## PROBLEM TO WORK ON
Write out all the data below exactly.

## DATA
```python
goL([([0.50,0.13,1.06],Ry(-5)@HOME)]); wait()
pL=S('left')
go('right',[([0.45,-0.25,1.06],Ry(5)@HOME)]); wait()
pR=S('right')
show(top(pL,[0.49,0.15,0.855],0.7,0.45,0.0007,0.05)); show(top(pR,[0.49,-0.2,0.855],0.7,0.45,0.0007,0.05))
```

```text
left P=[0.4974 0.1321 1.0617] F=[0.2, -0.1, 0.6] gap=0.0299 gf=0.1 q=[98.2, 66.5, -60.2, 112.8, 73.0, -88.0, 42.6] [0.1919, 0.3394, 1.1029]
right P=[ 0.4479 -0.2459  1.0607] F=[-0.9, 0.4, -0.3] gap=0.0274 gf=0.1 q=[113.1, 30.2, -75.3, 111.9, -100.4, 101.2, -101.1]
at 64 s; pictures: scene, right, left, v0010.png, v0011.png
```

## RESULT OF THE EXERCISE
```python
goL([([0.50,0.13,1.06],Ry(-5)@HOME)]); wait()
pL=S('left')
go('right',[([0.45,-0.25,1.06],Ry(5)@HOME)]); wait()
pR=S('right')
show(top(pL,[0.49,0.15,0.855],0.7,0.45,0.0007,0.05)); show(top(pR,[0.49,-0.2,0.855],0.7,0.45,0.0007,0.05))
```

```text
left P=[0.4974 0.1321 1.0617] F=[0.2, -0.1, 0.6] gap=0.0299 gf=0.1 q=[98.2, 66.5, -60.2, 112.8, 73.0, -88.0, 42.6] [0.1919, 0.3394, 1.1029]
right P=[ 0.4479 -0.2459  1.0607] F=[-0.9, 0.4, -0.3] gap=0.0274 gf=0.1 q=[113.1, 30.2, -75.3, 111.9, -100.4, 101.2, -101.1]
at 64 s; pictures: scene, right, left, v0010.png, v0011.png
```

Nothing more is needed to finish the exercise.